As further discussed in Note 3, the Securities and Exchange
Commission Staff (the "Staff") announced its position on accounting
for Preferred Stock which is convertible into Common Stock at a
discount from the market rate at the date of issuance, in March of
1997.  The Staffs position is that a Preferred Stock dividend
should be recorded for the difference between the conversion price
and the quoted market price of Common Stock as determined at the
date of issuance.  To comply with this position, we recognized a
dividend in 1996 of approximately $2,000,000 as related to the
above discussed Series 1 Class A, Series 2 Class B, and Series 3
Class C Preferred Stock.
              
On or about June 11, 1997, we issued to RBB Bank  2,500 shares of
newly-created Series 4 Class D Convertible Preferred Stock, par
value $.001 per share ("Series 4 Preferred"), at a price of $1,000
per share, for an aggregate sales price of $2,500,000. The sale to
RBB Bank was made in a private placement under Sections 4(2) and/or
3(b) and/or Rule 506 of Regulation D under the Securities Acts of
1933, as amended, pursuant to the terms of a Subscription and
Purchase Agreement, dated June 9, 1997, between us and RBB Bank
("Subscription Agreement"). The Series 4 Preferred has a
liquidation preference over the Company's Common Stock, par value
$.001 per share ("Common Stock"), equal to $1,000 consideration per
outstanding share of Series 4 Preferred (the "Liquidation Value"),
plus an amount equal to all unpaid dividends accrued thereon. The
Series 4 Preferred accrues dividends on a cumulative basis at a
rate of four percent (4%) per annum of the Liquidation Value
("Dividend Rate"), and is payable semi-annually when and as
declared by the Board of Directors. No dividends or other
distributions may be paid or declared or set aside for payment on
the Company's Common Stock until all accrued and unpaid dividends
on all outstanding shares of Series 4 Preferred have been paid or
set aside for payment. Dividends shall  be paid, at our option, in
the form of cash or Common Stock. If we pay dividends in Common
Stock, such is payable in the number of shares of Common Stock
equal to the product of (a) the quotient of (i) four percent (4%)
of $1,000 divided by (ii) the average of the closing bid quotation

                                42
<PAGE>
of the Common Stock as reported on the NASDAQ for the five trading
days immediately prior to the applicable dividend declaration date,
times (b) a fraction, the numerator of which is the number of days
elapsed during the period for which the dividend is to be paid and
the denominator of which is 365.

The holder of the Series 4 Preferred may convert into Common Stock
up to 1,250 shares of the Series 4 Preferred on and after October
5, 1997, and the remaining 1,250 shares of the Series 4 Preferred
on and after November 5, 1997. The conversion price per share is
the lesser of (a) the product of the average closing bid quotation
for the five (5) trading days immediately preceding the conversion
date multiplied by eighty percent (80%) or (b) $1.6875. The minimum
conversion price was $.75, which minimum was eliminated as of 
September 6, 1998. The Company will have the option to redeem the
shares of Series 4 Preferred (a) between June 11, 1998, and
June 11, 2001, at a redemption price of $1,300 per share if at any
time the average closing bid price of the Common Stock for ten
consecutive trading days is in excess of $4.00, and (b) after
June 11, 2001, at a redemption price of $1,000 per share. The
holder of the Series 4 Preferred will have the option to convert
the Series 4 Preferred prior to redemption by the Company.

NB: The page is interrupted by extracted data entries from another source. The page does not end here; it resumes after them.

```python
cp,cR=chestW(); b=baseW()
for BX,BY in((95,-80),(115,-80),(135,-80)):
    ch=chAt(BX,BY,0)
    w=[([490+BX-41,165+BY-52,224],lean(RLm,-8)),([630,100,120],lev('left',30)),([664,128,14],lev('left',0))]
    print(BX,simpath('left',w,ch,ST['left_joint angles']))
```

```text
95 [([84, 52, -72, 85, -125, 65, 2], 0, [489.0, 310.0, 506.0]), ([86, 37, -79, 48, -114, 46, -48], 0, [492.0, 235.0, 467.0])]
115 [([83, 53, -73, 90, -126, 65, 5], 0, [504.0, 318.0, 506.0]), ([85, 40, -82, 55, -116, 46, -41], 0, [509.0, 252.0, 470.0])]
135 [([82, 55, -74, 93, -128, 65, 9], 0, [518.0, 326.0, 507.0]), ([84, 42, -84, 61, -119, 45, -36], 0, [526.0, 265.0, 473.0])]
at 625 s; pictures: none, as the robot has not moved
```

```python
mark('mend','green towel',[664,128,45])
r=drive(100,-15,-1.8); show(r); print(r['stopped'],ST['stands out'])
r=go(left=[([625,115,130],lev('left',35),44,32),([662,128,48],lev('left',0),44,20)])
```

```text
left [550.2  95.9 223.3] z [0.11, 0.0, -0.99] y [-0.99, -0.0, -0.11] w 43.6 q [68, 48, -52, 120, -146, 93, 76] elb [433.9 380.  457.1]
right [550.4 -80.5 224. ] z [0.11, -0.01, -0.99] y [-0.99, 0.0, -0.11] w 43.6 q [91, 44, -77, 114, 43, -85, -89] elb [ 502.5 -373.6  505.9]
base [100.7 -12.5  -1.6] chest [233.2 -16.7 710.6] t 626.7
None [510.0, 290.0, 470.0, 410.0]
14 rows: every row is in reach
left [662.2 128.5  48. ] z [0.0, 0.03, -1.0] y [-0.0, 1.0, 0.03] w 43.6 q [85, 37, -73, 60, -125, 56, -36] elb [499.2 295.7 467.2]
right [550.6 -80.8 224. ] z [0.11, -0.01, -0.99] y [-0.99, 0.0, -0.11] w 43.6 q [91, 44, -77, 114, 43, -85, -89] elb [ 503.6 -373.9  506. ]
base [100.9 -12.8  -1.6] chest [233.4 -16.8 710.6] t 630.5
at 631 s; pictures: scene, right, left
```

As part of the sale of the Series 4 Preferred, we also issued to
RBB Bank two Common Stock purchase warrants (collectively, the
"Warrants ") entitling RBB Bank to purchase, after December 31,
1997, and until June 9, 2000, an aggregate of up to 375,000 shares
of Common Stock, subject to certain anti-dilution provisions, with
187,500 shares exercisable at a price equal to $2.10 per share and
187,500 shares exercisable at a price equal to $2.50 per share. A
certain number of shares of Common Stock issuable on the conversion
of the Series 4 Preferred and on the exercise of the Warrants is
subject to certain registration rights pursuant to the Subscription
Agreement.

We paid fees (excluding legal and accounting) of $200,000 to an
investment banker in connection with the placement of Series 4
Preferred to RBB Bank and issued to the investment banking firm
that handled the placement two (2) Common Stock purchase warrants
entitling the investment banking firm to purchase an aggregate of
up to 300,000 shares of Common Stock, subject to certain anti-
dilution provisions, with one warrant for a five year term to
purchase up to 200,000 shares at an exercise price of $2.00 per
share and the second warrant for a three year term to purchase up
to 100,000 shares of Common Stock at an exercise price of $1.50 per
share, subject to certain anti-dilution provisions. Under the terms
of each warrant, the investment banking firm is entitled to certain
registration rights with respect to the shares of Common Stock
issuable on the exercise of each warrant.
  
We  negotiated an Exchange Agreement with RBB Bank ("RBB Exchange
Agreement") which provided that the 2,500 shares of Series 4
Preferred and the RBB Series 4 Warrants were tendered to us in
exchange for (i) 2,500 shares of a newly created Series 6 Class F
Preferred Stock, par value $.001 per share ("Series 6 Preferred"),
(ii) two warrants each  to purchase 187,500 shares of Common Stock
exercisable at $1.8125 per share, and (iii) one warrant to purchase
281,250 shares of Common Stock exercisable at $2.125 per share
(collectively, the "RBB Series 6 Warrants").  The RBB Series 6
Warrants will be for a term of three (3) years and may be exercised
at any time after December 31, 1997, and until June 9, 2000.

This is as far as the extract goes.